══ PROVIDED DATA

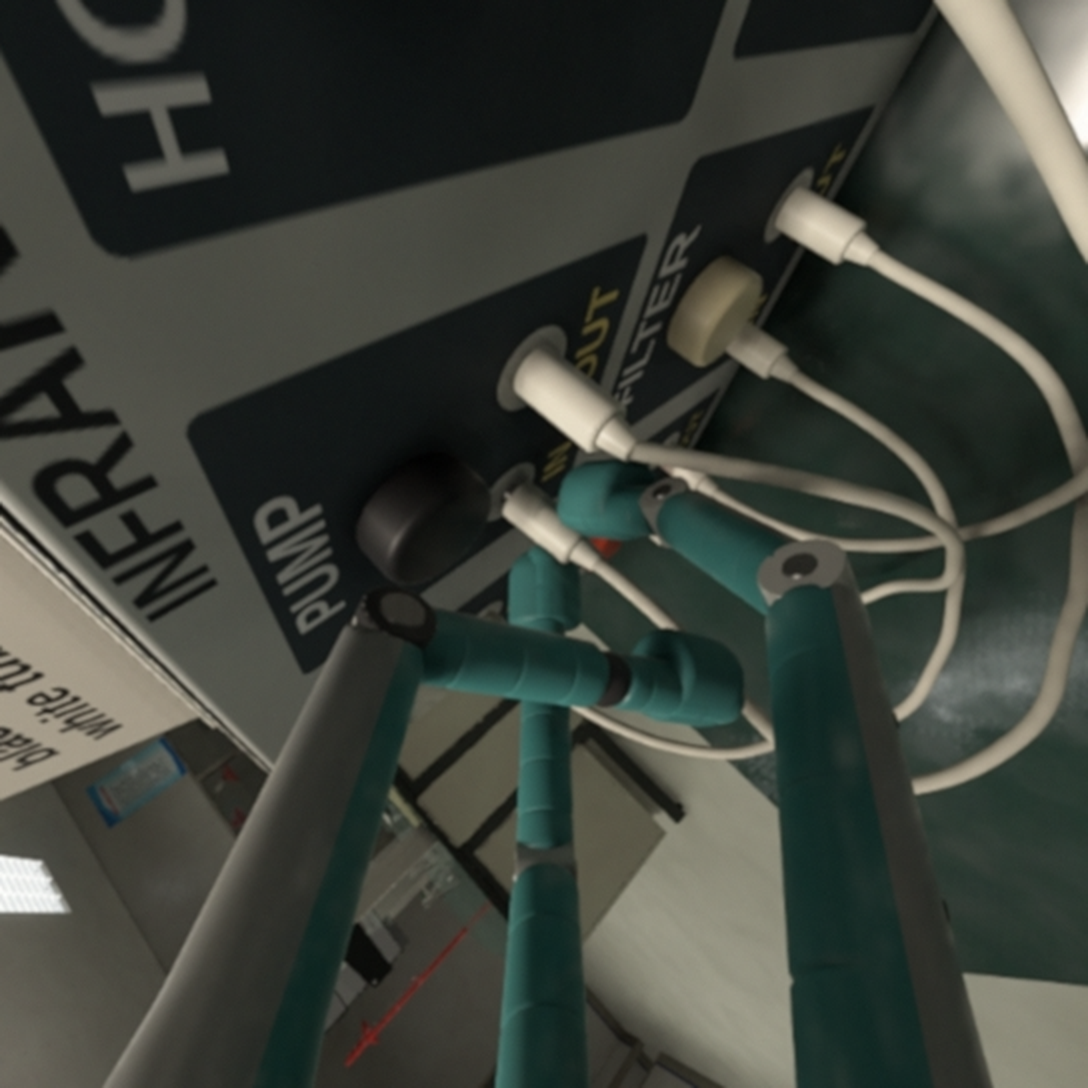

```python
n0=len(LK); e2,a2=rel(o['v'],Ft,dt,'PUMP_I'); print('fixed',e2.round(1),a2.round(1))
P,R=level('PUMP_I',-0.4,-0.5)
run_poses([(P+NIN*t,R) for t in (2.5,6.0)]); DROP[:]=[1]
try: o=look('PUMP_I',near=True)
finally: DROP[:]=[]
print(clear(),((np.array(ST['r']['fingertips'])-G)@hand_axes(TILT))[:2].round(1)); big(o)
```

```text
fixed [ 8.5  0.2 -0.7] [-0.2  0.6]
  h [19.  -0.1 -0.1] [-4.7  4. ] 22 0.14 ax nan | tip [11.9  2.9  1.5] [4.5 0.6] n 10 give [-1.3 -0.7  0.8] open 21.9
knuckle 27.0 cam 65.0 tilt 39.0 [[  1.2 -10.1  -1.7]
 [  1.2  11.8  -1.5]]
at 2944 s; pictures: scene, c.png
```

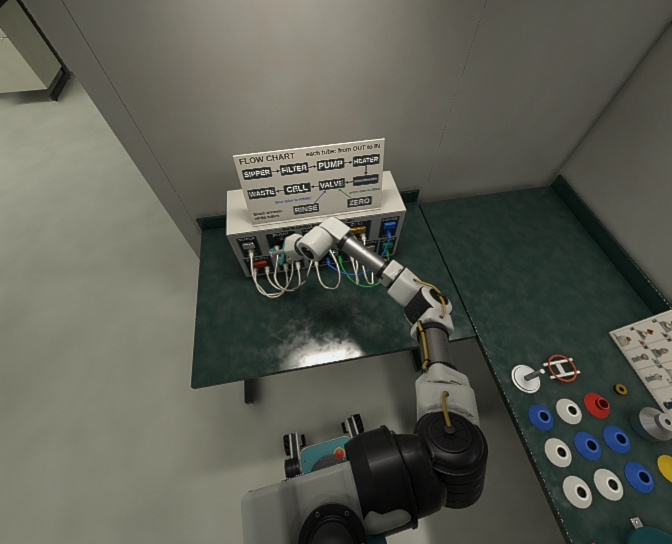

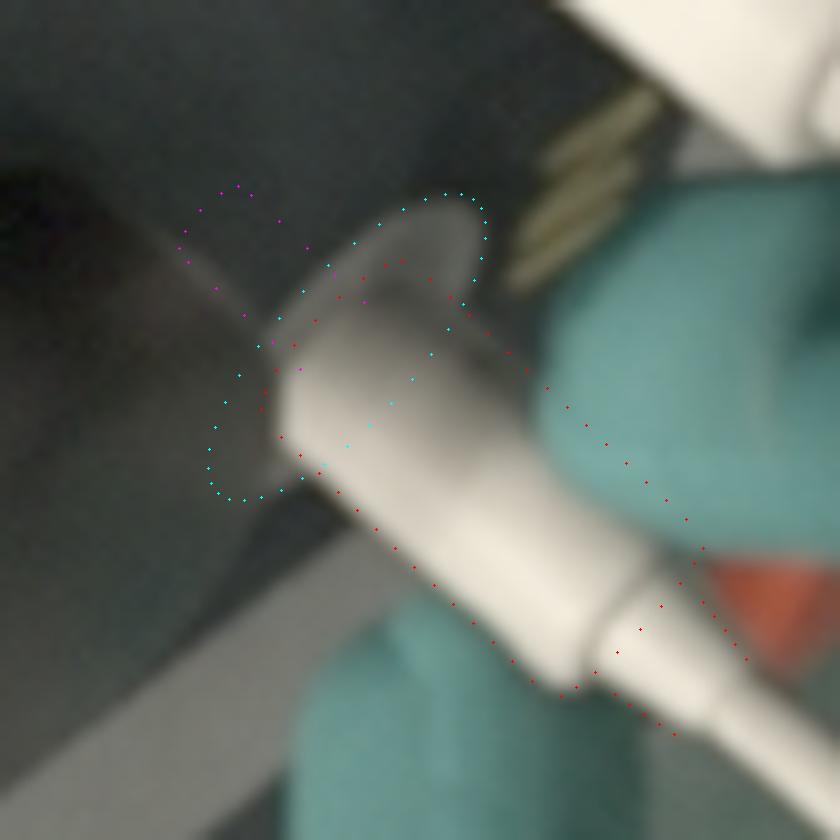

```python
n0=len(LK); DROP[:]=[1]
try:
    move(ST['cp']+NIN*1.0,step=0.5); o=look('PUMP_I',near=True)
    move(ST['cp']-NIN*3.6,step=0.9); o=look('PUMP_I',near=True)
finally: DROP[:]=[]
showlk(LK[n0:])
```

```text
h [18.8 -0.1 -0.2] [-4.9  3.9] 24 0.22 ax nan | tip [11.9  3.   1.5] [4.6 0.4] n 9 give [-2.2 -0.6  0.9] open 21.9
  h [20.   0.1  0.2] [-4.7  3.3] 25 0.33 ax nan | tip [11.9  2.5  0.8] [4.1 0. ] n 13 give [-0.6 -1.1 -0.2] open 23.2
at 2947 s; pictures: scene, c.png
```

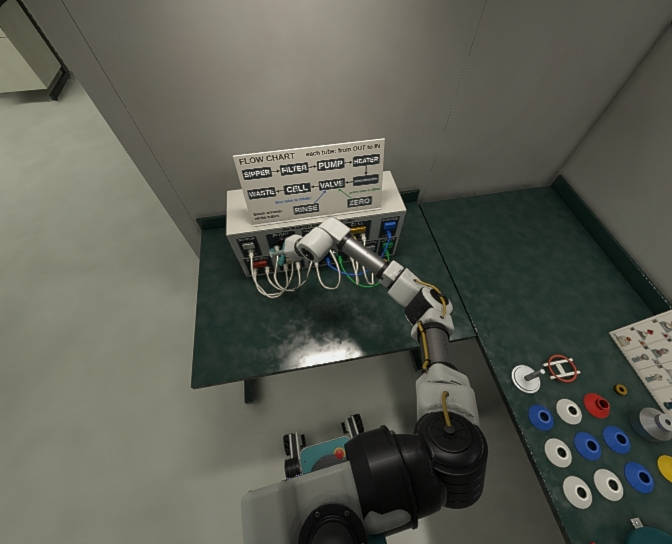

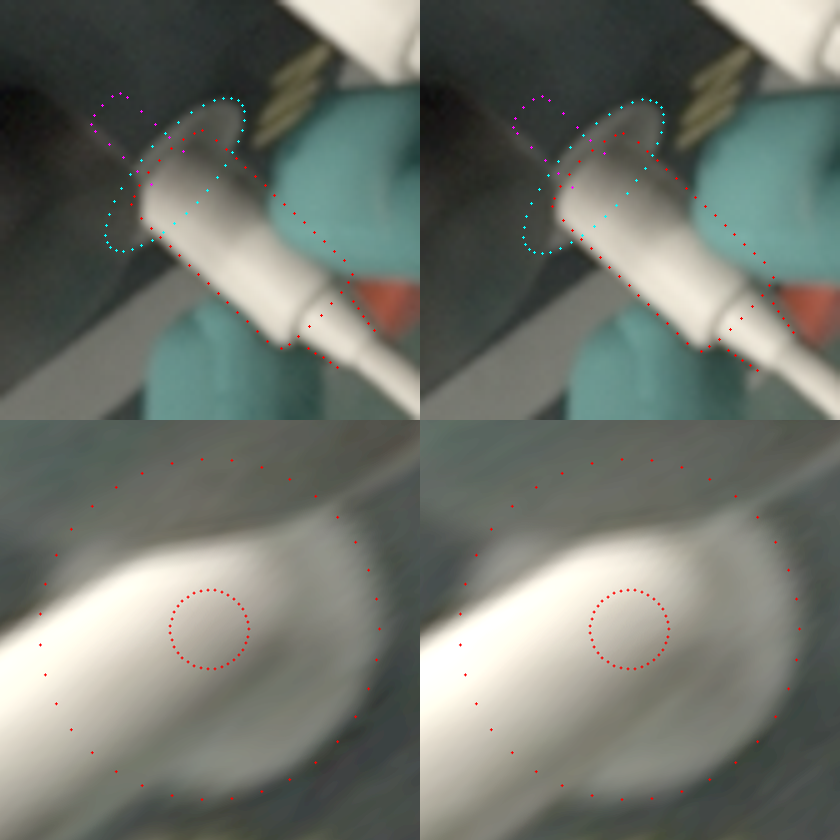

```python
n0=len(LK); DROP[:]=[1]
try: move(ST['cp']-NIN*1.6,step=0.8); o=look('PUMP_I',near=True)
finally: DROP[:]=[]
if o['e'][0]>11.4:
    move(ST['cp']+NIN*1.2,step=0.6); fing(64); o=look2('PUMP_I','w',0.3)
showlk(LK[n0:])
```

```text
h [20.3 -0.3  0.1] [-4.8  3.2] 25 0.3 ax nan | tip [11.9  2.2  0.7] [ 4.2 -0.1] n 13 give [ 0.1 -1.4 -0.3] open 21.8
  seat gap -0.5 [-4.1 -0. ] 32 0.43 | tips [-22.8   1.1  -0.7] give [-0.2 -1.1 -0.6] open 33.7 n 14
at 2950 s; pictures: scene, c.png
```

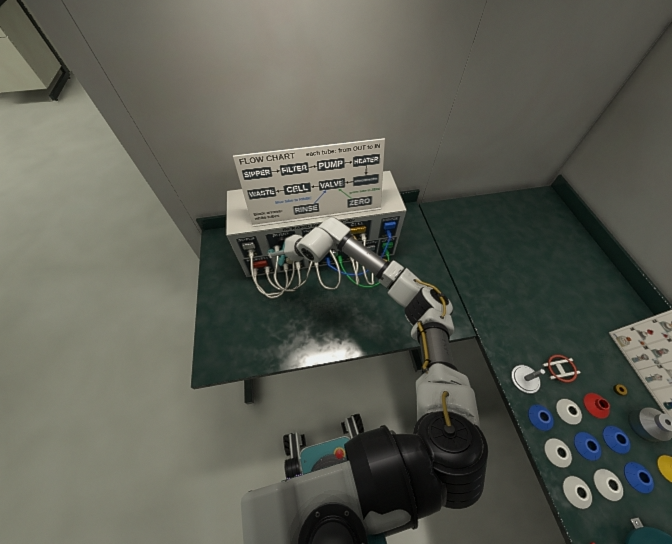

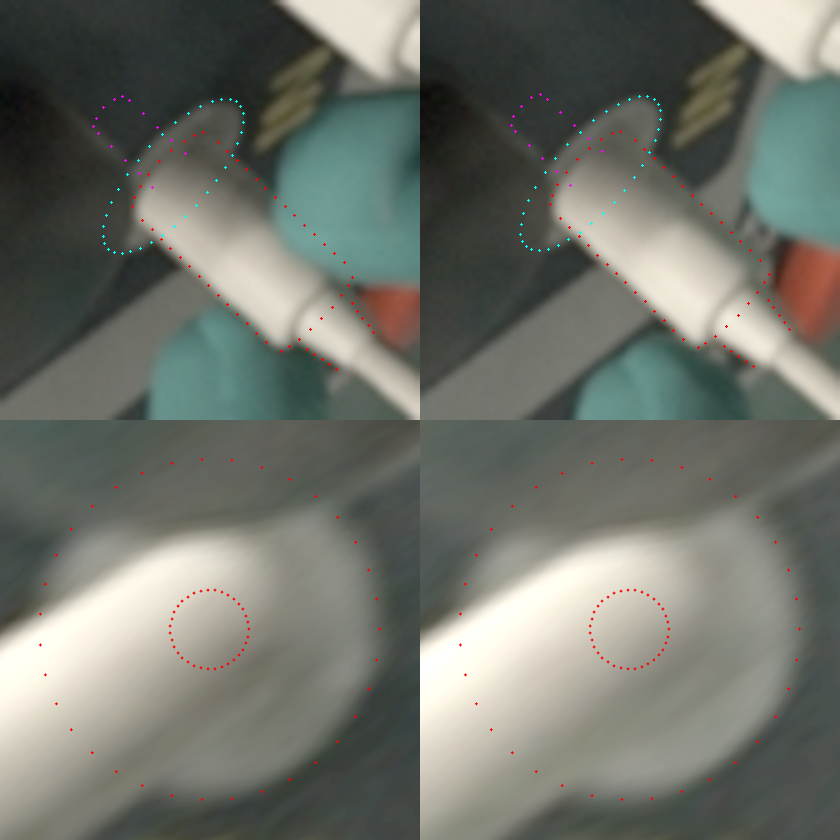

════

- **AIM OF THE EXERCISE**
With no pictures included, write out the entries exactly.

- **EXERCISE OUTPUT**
```python
n0=len(LK); e2,a2=rel(o['v'],Ft,dt,'PUMP_I'); print('fixed',e2.round(1),a2.round(1))
P,R=level('PUMP_I',-0.4,-0.5)
run_poses([(P+NIN*t,R) for t in (2.5,6.0)]); DROP[:]=[1]
try: o=look('PUMP_I',near=True)
finally: DROP[:]=[]
print(clear(),((np.array(ST['r']['fingertips'])-G)@hand_axes(TILT))[:2].round(1)); big(o)
```

```text
fixed [ 8.5  0.2 -0.7] [-0.2  0.6]
  h [19.  -0.1 -0.1] [-4.7  4. ] 22 0.14 ax nan | tip [11.9  2.9  1.5] [4.5 0.6] n 10 give [-1.3 -0.7  0.8] open 21.9
knuckle 27.0 cam 65.0 tilt 39.0 [[  1.2 -10.1  -1.7]
 [  1.2  11.8  -1.5]]
at 2944 s; pictures: scene, c.png
```



```python
n0=len(LK); DROP[:]=[1]
try:
    move(ST['cp']+NIN*1.0,step=0.5); o=look('PUMP_I',near=True)
    move(ST['cp']-NIN*3.6,step=0.9); o=look('PUMP_I',near=True)
finally: DROP[:]=[]
showlk(LK[n0:])
```

```text
h [18.8 -0.1 -0.2] [-4.9  3.9] 24 0.22 ax nan | tip [11.9  3.   1.5] [4.6 0.4] n 9 give [-2.2 -0.6  0.9] open 21.9
  h [20.   0.1  0.2] [-4.7  3.3] 25 0.33 ax nan | tip [11.9  2.5  0.8] [4.1 0. ] n 13 give [-0.6 -1.1 -0.2] open 23.2
at 2947 s; pictures: scene, c.png
```



```python
n0=len(LK); DROP[:]=[1]
try: move(ST['cp']-NIN*1.6,step=0.8); o=look('PUMP_I',near=True)
finally: DROP[:]=[]
if o['e'][0]>11.4:
    move(ST['cp']+NIN*1.2,step=0.6); fing(64); o=look2('PUMP_I','w',0.3)
showlk(LK[n0:])
```

```text
h [20.3 -0.3  0.1] [-4.8  3.2] 25 0.3 ax nan | tip [11.9  2.2  0.7] [ 4.2 -0.1] n 13 give [ 0.1 -1.4 -0.3] open 21.8
  seat gap -0.5 [-4.1 -0. ] 32 0.43 | tips [-22.8   1.1  -0.7] give [-0.2 -1.1 -0.6] open 33.7 n 14
at 2950 s; pictures: scene, c.png
```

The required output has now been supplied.